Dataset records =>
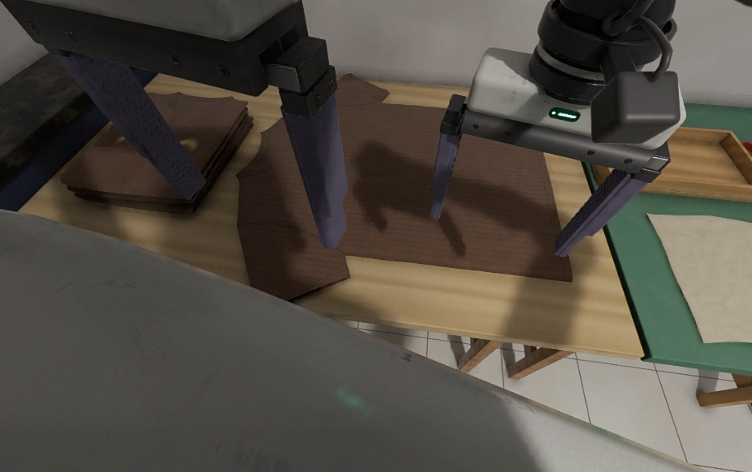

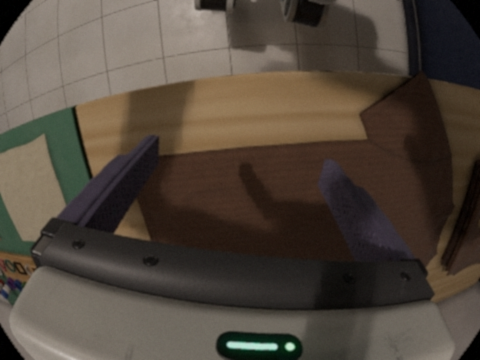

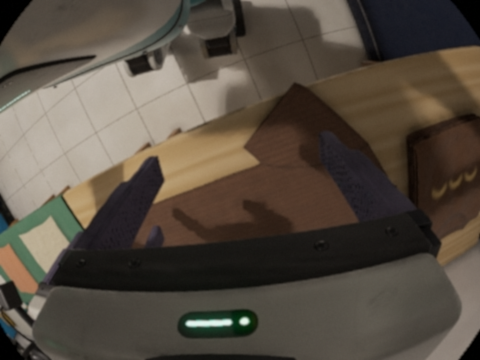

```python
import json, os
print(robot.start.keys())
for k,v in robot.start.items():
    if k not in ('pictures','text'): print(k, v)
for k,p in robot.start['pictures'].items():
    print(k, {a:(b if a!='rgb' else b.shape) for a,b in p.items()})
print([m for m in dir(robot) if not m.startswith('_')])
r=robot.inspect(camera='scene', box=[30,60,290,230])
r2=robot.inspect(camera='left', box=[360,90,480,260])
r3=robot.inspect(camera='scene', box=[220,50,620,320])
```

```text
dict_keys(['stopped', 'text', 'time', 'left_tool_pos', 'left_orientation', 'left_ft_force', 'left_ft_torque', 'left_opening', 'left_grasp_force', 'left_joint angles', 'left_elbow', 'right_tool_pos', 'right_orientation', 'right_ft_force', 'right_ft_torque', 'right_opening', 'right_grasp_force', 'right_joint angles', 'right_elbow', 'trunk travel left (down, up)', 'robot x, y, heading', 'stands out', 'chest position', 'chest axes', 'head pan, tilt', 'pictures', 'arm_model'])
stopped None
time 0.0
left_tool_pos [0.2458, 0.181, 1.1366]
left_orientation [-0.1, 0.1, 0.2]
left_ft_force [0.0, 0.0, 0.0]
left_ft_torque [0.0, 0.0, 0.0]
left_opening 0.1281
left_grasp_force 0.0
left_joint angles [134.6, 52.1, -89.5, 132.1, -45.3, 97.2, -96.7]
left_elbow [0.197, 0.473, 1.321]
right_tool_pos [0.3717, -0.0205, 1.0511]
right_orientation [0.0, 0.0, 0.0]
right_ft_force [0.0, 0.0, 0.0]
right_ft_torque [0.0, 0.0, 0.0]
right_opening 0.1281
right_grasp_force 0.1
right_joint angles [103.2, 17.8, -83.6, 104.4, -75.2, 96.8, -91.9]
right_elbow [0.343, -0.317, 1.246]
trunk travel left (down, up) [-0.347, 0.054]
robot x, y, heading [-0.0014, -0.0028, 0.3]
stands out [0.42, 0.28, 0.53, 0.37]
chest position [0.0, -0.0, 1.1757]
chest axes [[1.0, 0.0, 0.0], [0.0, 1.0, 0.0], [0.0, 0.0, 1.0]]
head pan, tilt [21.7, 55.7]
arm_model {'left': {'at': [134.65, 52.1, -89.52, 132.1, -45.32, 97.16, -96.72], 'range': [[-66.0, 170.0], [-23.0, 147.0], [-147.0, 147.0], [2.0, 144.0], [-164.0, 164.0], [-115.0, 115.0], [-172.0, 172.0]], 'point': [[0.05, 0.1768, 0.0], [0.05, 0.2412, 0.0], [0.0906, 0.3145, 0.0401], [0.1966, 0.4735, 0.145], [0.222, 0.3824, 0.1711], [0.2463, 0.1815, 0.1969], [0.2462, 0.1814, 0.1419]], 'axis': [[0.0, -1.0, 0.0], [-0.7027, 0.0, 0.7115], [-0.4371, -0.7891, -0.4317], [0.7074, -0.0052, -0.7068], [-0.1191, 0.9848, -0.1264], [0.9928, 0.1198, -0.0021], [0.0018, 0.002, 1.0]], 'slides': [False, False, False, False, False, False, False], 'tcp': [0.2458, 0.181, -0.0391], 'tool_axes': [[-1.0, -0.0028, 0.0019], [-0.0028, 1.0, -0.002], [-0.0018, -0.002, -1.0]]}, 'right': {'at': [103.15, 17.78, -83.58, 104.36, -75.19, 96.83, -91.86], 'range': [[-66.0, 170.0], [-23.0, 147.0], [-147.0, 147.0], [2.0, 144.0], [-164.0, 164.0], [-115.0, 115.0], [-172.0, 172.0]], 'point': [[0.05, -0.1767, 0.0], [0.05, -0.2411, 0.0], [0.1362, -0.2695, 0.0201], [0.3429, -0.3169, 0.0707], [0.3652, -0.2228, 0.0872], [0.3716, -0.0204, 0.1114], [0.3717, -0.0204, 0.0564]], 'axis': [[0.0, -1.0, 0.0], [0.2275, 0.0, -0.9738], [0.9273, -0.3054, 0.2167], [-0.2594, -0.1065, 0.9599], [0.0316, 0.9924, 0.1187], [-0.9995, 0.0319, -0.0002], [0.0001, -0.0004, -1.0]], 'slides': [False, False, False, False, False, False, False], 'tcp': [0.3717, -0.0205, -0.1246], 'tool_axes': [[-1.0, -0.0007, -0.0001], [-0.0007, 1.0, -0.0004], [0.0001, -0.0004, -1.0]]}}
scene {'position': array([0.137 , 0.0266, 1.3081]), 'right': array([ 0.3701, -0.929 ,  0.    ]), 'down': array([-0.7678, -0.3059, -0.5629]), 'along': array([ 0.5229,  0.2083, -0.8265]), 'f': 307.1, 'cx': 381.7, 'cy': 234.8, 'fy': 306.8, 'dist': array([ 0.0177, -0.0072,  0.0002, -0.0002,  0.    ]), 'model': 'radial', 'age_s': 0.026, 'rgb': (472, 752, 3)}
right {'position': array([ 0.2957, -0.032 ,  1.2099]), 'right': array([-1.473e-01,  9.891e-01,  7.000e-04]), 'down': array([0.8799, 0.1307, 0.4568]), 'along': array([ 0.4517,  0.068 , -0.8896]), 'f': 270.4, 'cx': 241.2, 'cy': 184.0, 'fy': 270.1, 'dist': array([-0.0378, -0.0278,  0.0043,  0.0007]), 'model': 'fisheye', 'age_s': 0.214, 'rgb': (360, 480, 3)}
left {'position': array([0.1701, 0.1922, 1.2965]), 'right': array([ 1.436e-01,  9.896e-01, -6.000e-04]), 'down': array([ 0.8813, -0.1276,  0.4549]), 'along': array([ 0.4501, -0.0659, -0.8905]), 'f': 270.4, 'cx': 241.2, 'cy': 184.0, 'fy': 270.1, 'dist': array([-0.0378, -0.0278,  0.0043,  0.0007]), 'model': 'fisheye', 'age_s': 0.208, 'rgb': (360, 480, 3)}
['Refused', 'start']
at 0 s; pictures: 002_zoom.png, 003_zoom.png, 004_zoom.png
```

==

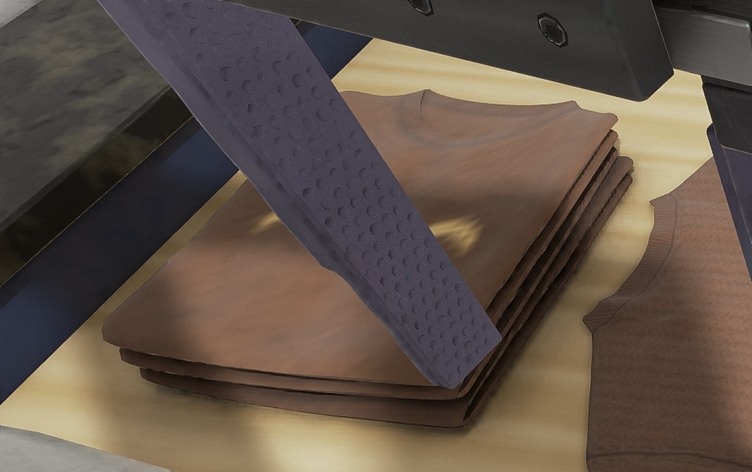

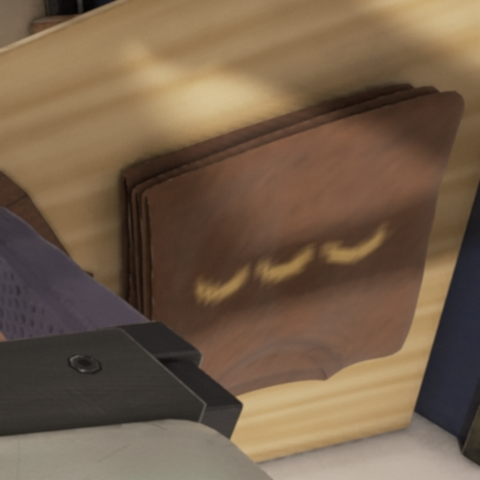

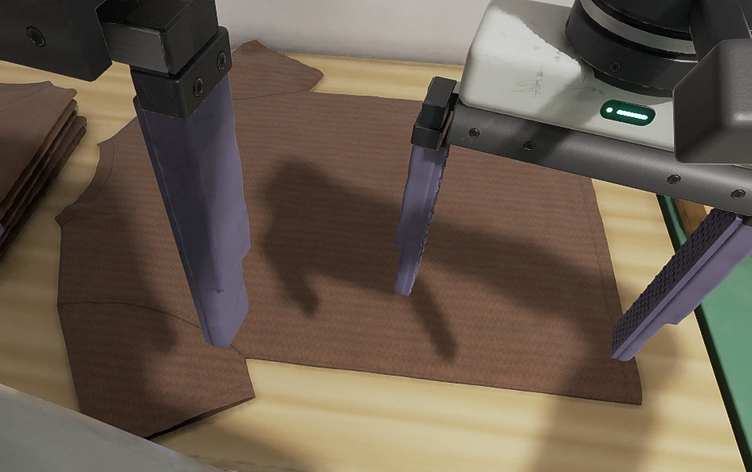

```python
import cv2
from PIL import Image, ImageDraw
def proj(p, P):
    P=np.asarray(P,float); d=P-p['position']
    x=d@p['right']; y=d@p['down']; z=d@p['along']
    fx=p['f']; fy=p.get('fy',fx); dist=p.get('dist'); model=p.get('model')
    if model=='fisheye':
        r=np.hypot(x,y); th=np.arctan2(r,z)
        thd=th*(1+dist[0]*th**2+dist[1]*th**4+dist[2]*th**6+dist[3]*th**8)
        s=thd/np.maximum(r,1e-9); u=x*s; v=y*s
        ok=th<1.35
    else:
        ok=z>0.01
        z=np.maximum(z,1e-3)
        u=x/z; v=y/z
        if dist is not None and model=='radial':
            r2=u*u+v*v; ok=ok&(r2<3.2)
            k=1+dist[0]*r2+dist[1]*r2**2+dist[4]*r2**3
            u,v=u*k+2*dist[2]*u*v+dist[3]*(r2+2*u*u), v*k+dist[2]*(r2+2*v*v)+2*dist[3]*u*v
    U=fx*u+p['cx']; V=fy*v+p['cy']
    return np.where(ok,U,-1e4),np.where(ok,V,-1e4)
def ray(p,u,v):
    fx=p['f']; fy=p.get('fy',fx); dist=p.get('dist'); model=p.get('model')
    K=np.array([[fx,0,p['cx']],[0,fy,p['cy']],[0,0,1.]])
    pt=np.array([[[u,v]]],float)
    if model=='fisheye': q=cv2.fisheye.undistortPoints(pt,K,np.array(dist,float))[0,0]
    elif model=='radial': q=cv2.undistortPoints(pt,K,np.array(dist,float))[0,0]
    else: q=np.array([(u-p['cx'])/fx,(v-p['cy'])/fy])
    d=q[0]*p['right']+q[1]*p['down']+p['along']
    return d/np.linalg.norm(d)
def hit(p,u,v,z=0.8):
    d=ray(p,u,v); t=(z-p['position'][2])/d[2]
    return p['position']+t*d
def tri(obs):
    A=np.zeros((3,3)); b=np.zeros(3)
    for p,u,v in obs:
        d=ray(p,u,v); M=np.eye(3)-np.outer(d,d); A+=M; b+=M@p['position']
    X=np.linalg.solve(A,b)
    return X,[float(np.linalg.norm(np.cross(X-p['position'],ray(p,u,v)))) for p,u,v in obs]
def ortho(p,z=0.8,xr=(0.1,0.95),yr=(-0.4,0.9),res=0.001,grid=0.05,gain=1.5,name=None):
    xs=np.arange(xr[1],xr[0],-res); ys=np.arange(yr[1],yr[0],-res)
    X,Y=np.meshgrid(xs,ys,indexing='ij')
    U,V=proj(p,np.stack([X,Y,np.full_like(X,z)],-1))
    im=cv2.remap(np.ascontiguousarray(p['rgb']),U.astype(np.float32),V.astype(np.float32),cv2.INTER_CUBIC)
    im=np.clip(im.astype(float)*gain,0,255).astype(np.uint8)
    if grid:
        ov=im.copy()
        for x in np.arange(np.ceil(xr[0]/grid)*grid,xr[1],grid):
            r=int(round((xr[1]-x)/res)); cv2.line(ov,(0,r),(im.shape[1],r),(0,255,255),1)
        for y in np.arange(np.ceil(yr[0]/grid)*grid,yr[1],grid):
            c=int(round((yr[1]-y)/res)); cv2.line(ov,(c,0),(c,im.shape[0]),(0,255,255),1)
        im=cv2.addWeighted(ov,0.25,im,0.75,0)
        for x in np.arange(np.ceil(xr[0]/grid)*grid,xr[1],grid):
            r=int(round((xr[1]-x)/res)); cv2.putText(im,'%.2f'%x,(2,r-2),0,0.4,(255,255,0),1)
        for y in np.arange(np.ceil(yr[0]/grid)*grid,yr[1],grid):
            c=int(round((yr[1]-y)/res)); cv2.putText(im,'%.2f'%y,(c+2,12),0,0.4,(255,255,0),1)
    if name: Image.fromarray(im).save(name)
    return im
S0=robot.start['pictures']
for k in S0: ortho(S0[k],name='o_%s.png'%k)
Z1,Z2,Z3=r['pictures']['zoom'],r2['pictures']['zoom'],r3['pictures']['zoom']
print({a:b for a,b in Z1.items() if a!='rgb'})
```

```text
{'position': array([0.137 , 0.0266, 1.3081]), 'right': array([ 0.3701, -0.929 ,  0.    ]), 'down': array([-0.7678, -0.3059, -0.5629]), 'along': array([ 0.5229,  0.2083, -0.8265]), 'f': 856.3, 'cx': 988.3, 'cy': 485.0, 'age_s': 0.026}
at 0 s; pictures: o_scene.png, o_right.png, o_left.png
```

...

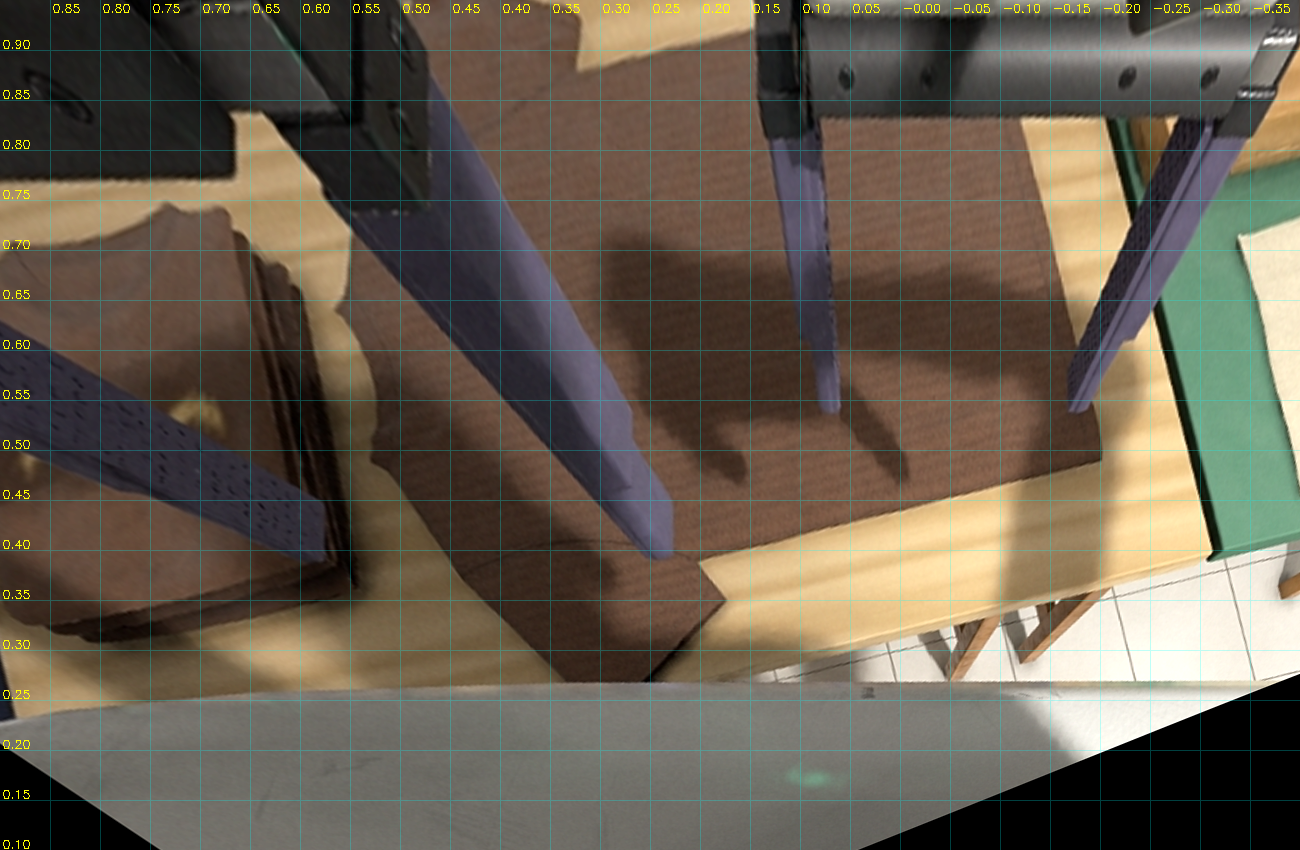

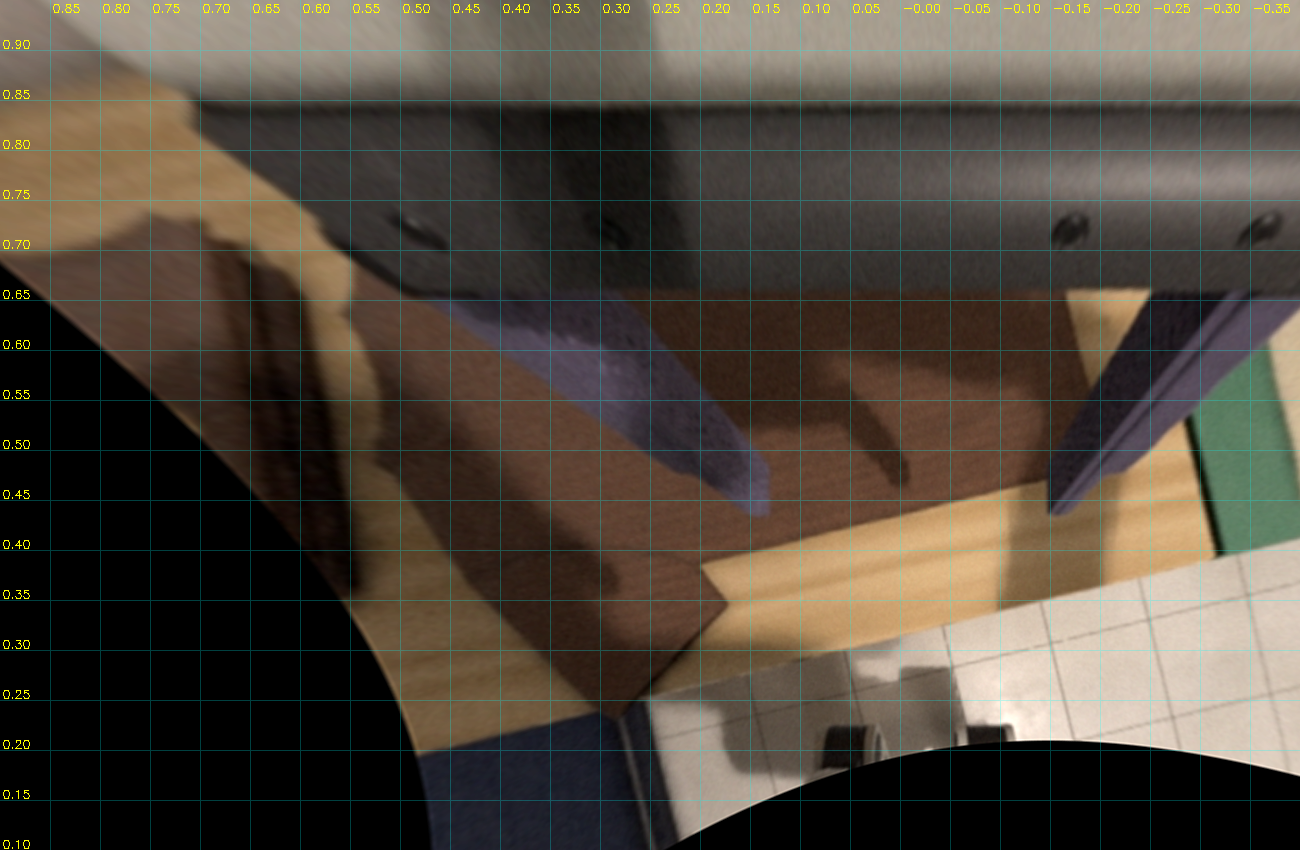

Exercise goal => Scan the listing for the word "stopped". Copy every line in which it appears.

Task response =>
dict_keys(['stopped', 'text', 'time', 'left_tool_pos', 'left_orientation', 'left_ft_force', 'left_ft_torque', 'left_opening', 'left_grasp_force', 'left_joint angles', 'left_elbow', 'right_tool_pos', 'right_orientation', 'right_ft_force', 'right_ft_torque', 'right_opening', 'right_grasp_force', 'right_joint angles', 'right_elbow', 'trunk travel left (down, up)', 'robot x, y, heading', 'stands out', 'chest position', 'chest axes', 'head pan, tilt', 'pictures', 'arm_model'])
stopped None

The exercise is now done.